Когда все было сделано, Элизабет повторила Мануэлю содержание этого письма. Он похвалил его. Ревностному досмотру было бы трудно указать пальцем на отрывок и осудить автора за уклонение от закона в отношении узника. Когда она подписала и запечатала письмо, адресовала его и унесла с собой, чтобы отправить, он был удовлетворен; его похвала была сладка девушке, которая ее заслужила.
Не успела эта работа выйти из ее рук, как другая заняла ее. С целью, подсказанной, может быть, ее ангелом, конечно, не человеческим словом, и не разделяемой никаким человеческим разумом, Элизабет начала делать набросок острова, каким он виделся из тюремного окна Мануэля. Она сделала набросок по памяти, исправляя его наблюдением, когда случай призывал ее в комнату узника.

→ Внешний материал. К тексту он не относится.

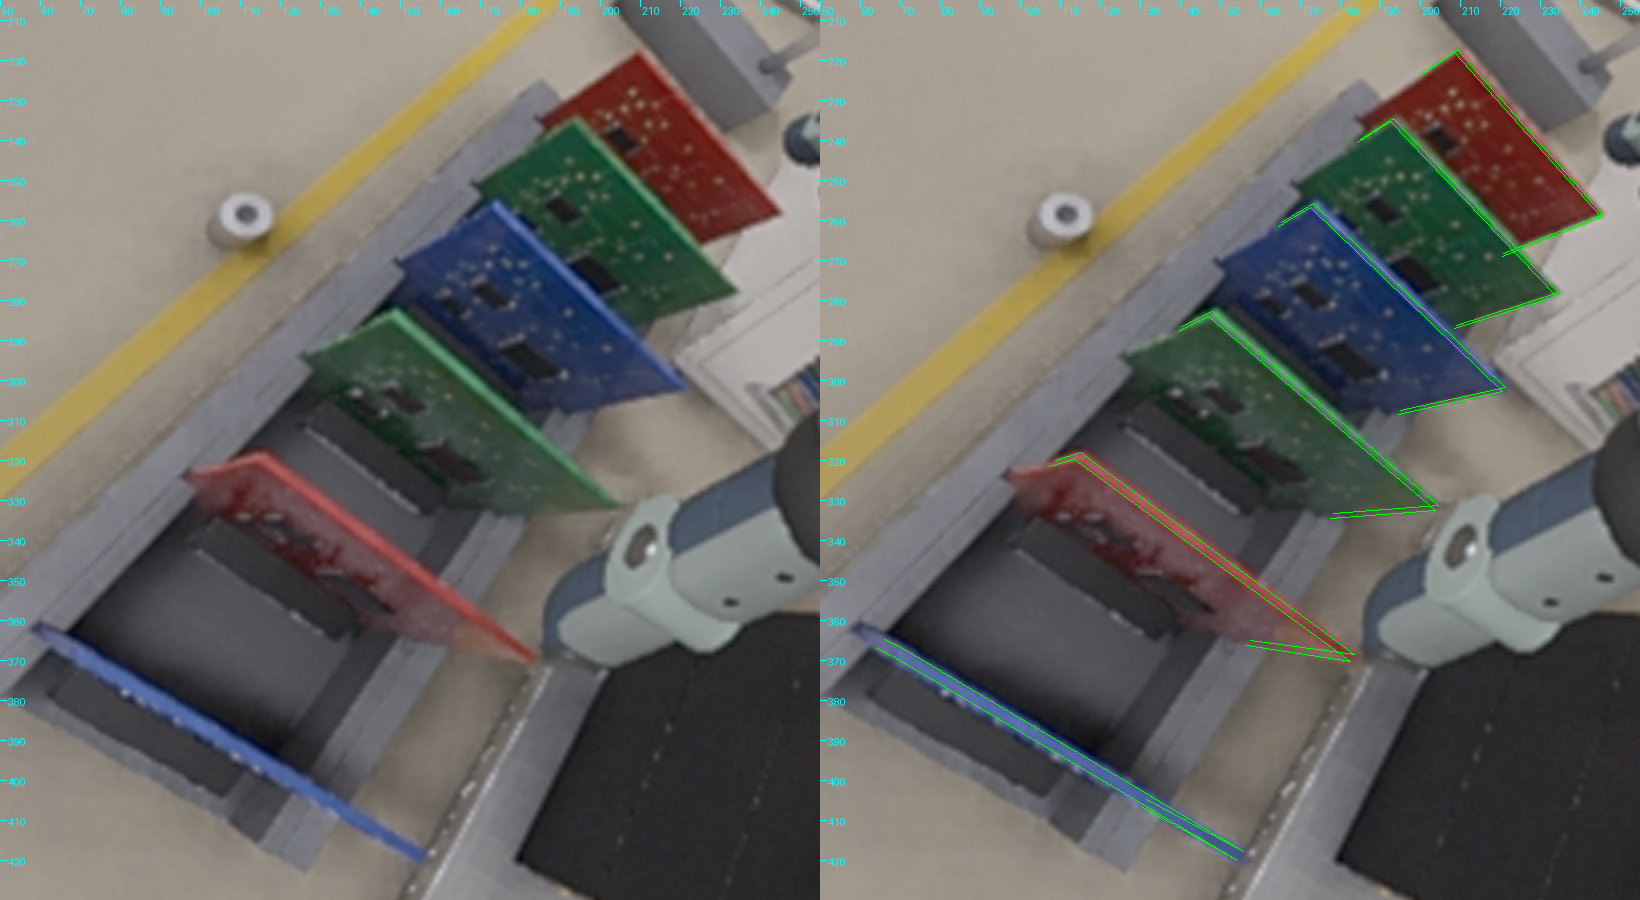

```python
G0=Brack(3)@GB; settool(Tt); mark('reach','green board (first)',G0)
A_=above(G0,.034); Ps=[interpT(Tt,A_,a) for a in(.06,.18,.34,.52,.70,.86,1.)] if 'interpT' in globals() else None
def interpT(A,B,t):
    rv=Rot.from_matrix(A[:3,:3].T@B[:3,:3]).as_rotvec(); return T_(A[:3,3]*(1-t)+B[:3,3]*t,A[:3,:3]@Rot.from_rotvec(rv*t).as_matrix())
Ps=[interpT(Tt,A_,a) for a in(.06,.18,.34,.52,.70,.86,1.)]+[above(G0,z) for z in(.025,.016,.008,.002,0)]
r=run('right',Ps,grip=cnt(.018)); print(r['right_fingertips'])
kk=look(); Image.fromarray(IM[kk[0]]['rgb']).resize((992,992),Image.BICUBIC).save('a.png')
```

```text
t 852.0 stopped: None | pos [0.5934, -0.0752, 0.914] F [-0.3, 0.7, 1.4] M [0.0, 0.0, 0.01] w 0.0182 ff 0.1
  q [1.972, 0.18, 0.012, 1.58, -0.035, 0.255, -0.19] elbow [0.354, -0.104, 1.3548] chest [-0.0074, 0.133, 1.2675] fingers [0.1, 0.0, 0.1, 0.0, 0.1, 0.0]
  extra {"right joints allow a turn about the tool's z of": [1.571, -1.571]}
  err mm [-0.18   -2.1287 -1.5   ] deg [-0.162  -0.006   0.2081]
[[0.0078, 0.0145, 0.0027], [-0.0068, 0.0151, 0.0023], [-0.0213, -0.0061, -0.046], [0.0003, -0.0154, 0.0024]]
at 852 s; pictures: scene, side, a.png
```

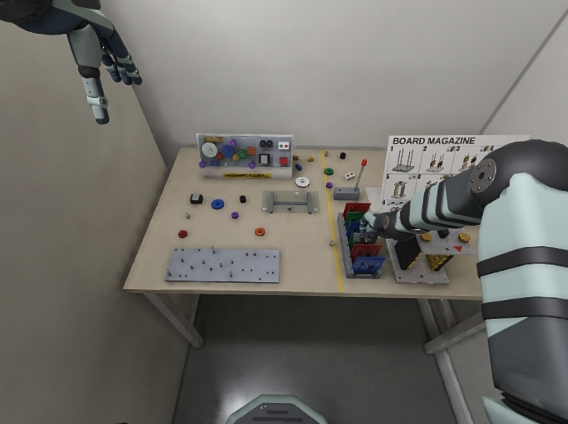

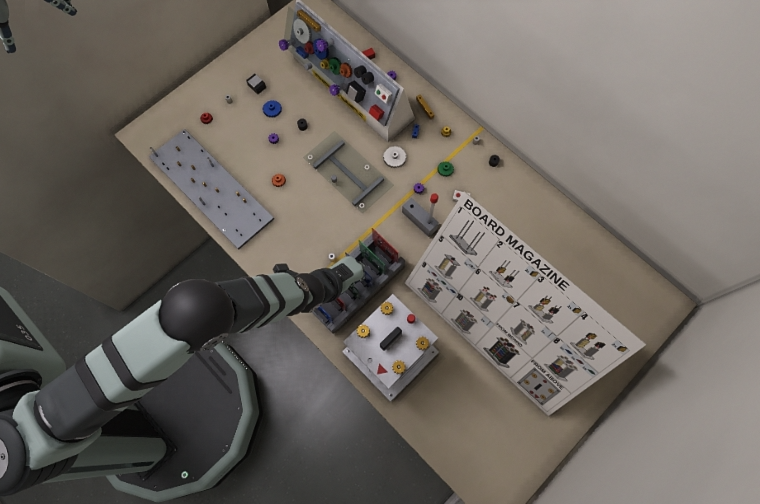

Наконец она принесла лист бумаги, на котором был сделан этот набросок, Мануэлю и положила его перед ним. Она сделала это без всякого сопровождающего слова объяснения. На переднем плане был сад, простирающийся вверх по склону холма к вершине, где начиналась стена форта; дальше — форт, казармы, поселение — и еще дальше — море. Остров Форей, как он был изображен, выглядел, как и многие другие виды на бумаге, очень приятным и привлекательным. Природа не несет ответственности за грех и страдание, чтобы она должна была скрывать свою славу везде, где они могут решить разбить свою палатку.

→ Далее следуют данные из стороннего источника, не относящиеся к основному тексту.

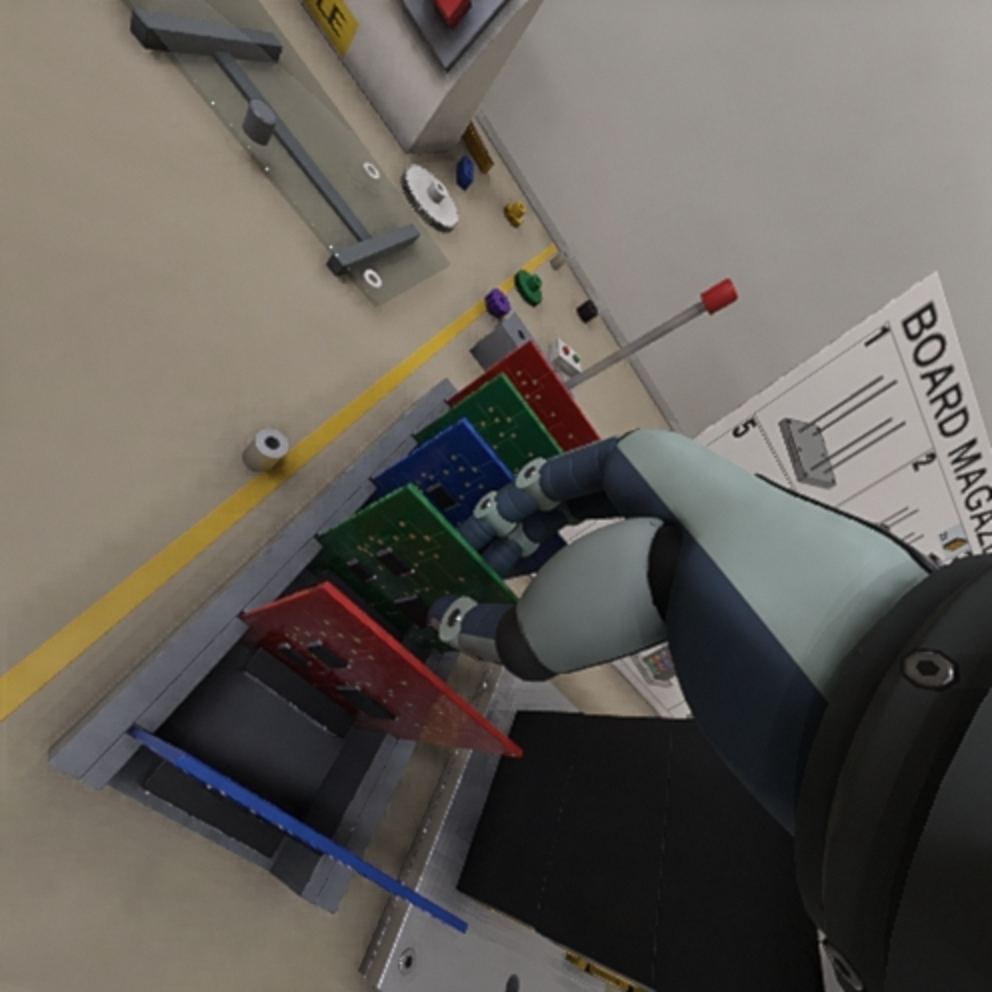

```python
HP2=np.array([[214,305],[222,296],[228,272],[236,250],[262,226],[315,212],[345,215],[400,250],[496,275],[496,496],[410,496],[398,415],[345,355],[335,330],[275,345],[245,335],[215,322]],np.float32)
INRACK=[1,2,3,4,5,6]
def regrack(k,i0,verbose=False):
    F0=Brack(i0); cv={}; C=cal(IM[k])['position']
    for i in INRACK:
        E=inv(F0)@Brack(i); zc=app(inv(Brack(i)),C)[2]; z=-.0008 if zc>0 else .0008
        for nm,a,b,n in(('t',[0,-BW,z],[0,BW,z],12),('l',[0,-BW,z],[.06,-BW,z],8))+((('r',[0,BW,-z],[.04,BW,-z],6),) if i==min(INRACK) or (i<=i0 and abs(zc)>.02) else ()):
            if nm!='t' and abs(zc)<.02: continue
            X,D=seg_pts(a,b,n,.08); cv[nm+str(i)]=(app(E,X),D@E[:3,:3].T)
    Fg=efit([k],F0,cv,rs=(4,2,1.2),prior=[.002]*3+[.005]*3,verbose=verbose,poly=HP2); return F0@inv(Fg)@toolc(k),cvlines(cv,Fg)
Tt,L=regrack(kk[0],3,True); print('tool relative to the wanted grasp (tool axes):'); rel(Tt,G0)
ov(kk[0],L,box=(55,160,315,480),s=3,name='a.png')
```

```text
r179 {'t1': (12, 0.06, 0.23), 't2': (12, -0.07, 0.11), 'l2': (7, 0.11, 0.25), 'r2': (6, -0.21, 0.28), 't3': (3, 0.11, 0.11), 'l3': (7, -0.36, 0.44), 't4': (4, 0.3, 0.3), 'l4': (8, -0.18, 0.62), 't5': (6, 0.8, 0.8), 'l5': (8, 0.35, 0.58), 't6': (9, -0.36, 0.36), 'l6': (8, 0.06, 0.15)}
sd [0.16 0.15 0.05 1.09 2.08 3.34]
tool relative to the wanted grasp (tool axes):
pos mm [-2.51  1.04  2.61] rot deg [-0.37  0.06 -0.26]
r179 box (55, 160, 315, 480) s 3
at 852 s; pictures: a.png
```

Узник взял рисунок со стола, куда она его положила, и внимательно изучил его.
«Вы пропустили мой дом», — сказал он.
«Для него не было места», — ответила она.
«Верно!» Он понял ее. «Знаете ли вы, для кого это, мистер Мануэль?»
«Для кого это, Элизабет?»
«Для Мадлен; это красивый вид?»
«Действительно для нее, Элизабет?»
«Несомненно. Ее глаза увидят тот же вид, что и ваши».
«Форт, флаг, морская стена, кладбище, океан, казармы, сад; — это хорошо сделано. — Теперь я расскажу вам о месте, где это найдет ее».
Он помолчал мгновение, прежде чем начать это описание. Он посмотрел на тихую фигуру ребенка, ради которой осмелился вспомнить прошлое. Она стояла со сложенными руками, такая прекрасная, такая молодая, вид был освежением и странной уверенностью всегда для его усталых глаз и усталого сердца. Никогда она не выглядела такой прекрасной для него, как сейчас, когда он собирался снова говорить с ней о любви всей своей жизни к другой.
«Это было когда-то великолепное поместье», — начал он.
«О, она великая леди?» — вырвалось у Элизабет.
«Да, великая леди. Вы хорошо говорите», — ответил Мануэль с улыбкой. — «Поместье было когда-то в десять раз больше этого острова. Города и деревни построены на земле теперь, но старый дом стоит, как стоял через десять поколений. Там она живет. Если она стоит у окна библиотеки сегодня, она может видеть церковь, построенную ее прадедом, и маленький городок Десперье, который имел в его дни население арендаторов. Она может видеть пруды и парк, и сад, где есть теплицы, и виноградники, и оранжереи, и извилистые дорожки, где вы могли бы гулять весь день и находить что-то новое, чтобы удивить и порадовать вас на каждом повороте. Там есть башня, с которой открывается вид на пятьдесят миль в одном направлении. Старый дом полон сокровищ. Она хозяйка всего — единственный представитель длинной линии благородных мужчин и красивых женщин, которые раздавали великолепное гостеприимство там. Последний раз, когда я видел ее, Элизабет, она стояла в библиотеке, женщина такая красивая и такая сильная, что вы не подумали бы, что беда может приблизиться к ней. Она пришла через меня. Я открыл те древние ворота для черного поезда — я, который не любил ни одного смертного так, как любил ее! Но я потерял ее в моей борьбе за Истину. Должен ли я жаловаться? Ее сердце было с моим в той борьбе. Разве Истина не может утешить ее?»